魚の胚発生における増殖と分化のパターンが生きたまま丸見え

-ゼブラフィッシュで機能する蛍光性細胞周期の可視化プローブzFucciの開発-

zFucci形質転換ゼブラフィッシュ“Cecyil”全身の共焦点レーザー走査顕微鏡イメージング画像

細胞は分裂を繰り返し増殖します。この生命の営みの根幹となっている現象を、個体が生きたままリアルタイムで正確に観察することは、生命科学者にとって大きな課題となっています。下村脩博士が、クラゲから緑色蛍光タンパク質を発見した成果で2008年ノーベル化学賞を受賞したことが示すように、蛍光タンパク質は、さまざまな生命現象の解明に不可欠な存在となっています。新たな蛍光タンパク質の発見が続き、病態やがんの治療効果などの可視化が可能になってきましたが、生きた個体を丸ごと観察することは困難です。

脳科学総合研究センター細胞機能探索技術開発チームは、科学技術振興機構のプロジェクトチームと協力し、生物種に共通する細胞周期依存的タンパク質の分解機構を基に、魚類動物の細胞周期の進行を可視化する蛍光プローブ「zFucci」を開発しました。さらに、 zFucciを全身に発現する形質転換ゼブラフィッシュ「Cecyil」の作製に成功しました。

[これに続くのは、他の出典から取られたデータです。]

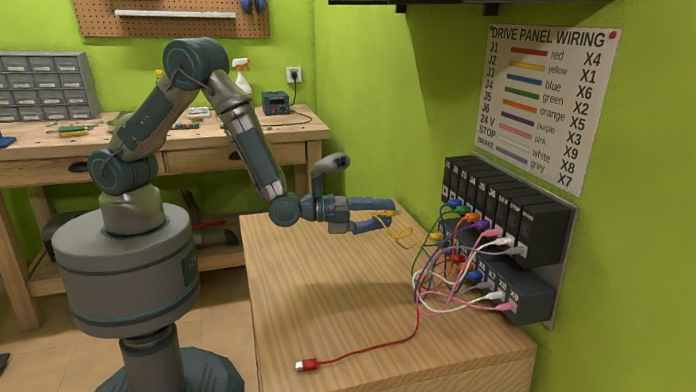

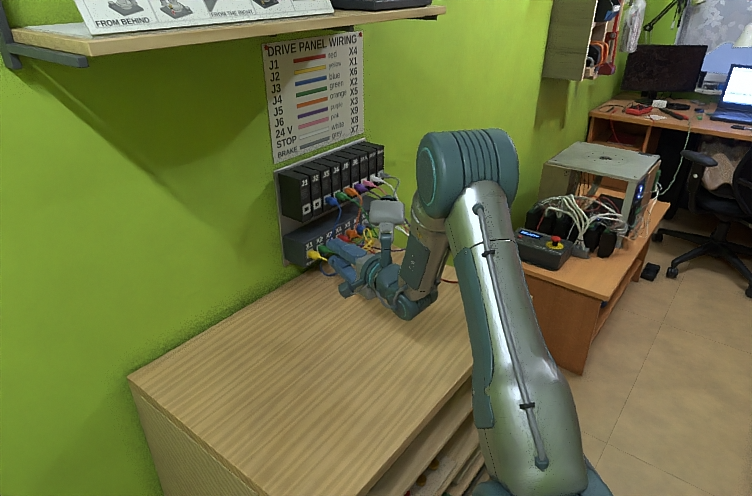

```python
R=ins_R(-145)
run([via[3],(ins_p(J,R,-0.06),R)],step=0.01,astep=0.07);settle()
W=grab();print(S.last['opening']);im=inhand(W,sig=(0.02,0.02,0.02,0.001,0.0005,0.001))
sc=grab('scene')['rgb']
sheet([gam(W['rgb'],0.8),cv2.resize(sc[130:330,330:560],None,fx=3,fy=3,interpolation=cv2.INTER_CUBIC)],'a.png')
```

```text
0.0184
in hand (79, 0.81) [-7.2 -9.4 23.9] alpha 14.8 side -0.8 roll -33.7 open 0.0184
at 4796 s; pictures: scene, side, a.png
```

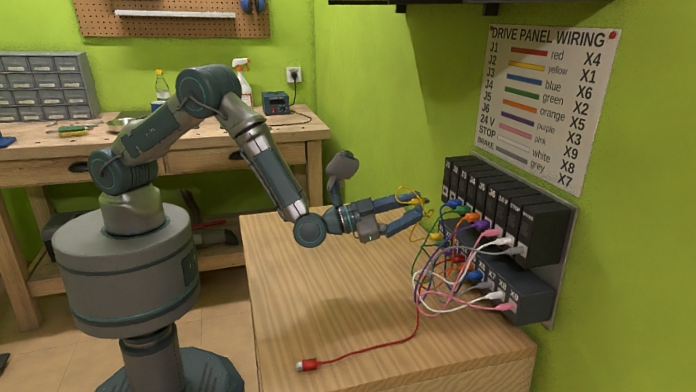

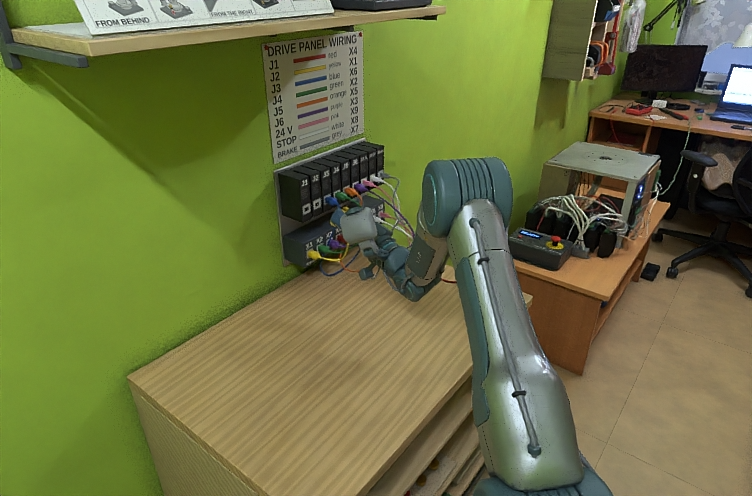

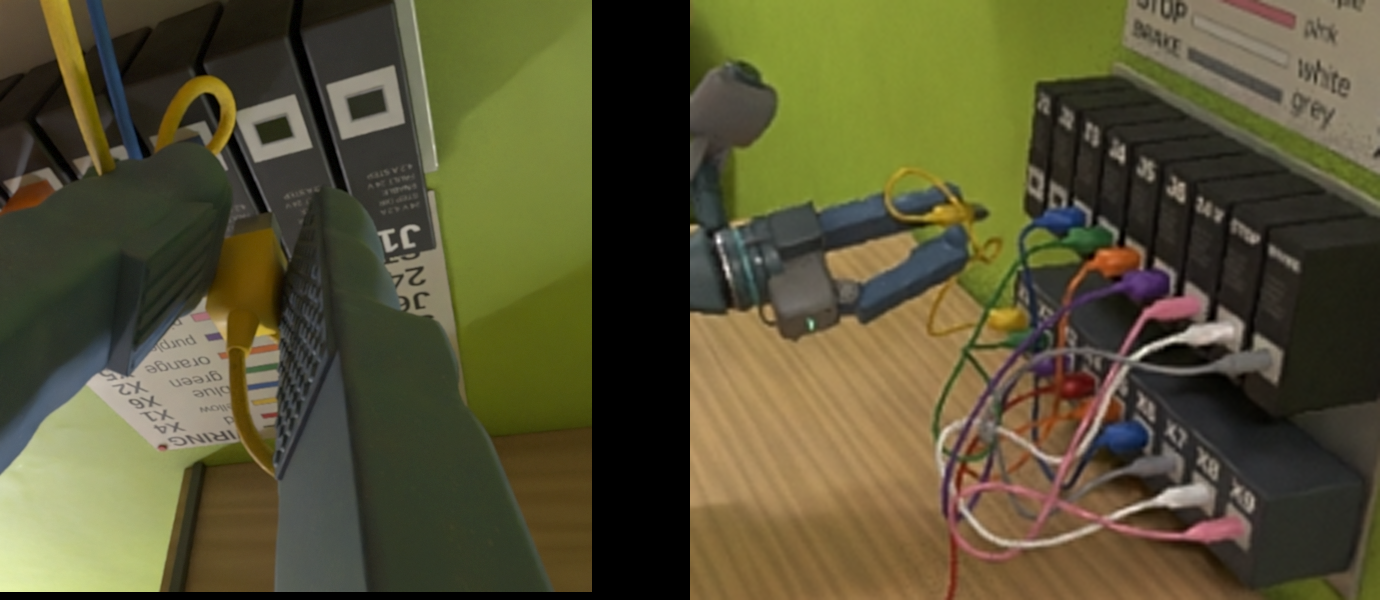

研究グループは2008年に、異なる色の蛍光タンパク質で標識化した蛍光プローブ「Fucci」を開発し、このFucciを全身で発現する形質転換マウスを作製、細胞周期の時空間パターンを観察することに成功しています。このFucciを活用し、形質転換ゼブラフィッシュの作製に挑みましたが、分解機構が一部で異なっており、ほ乳類とほかの生物種の違いを知ることになりました。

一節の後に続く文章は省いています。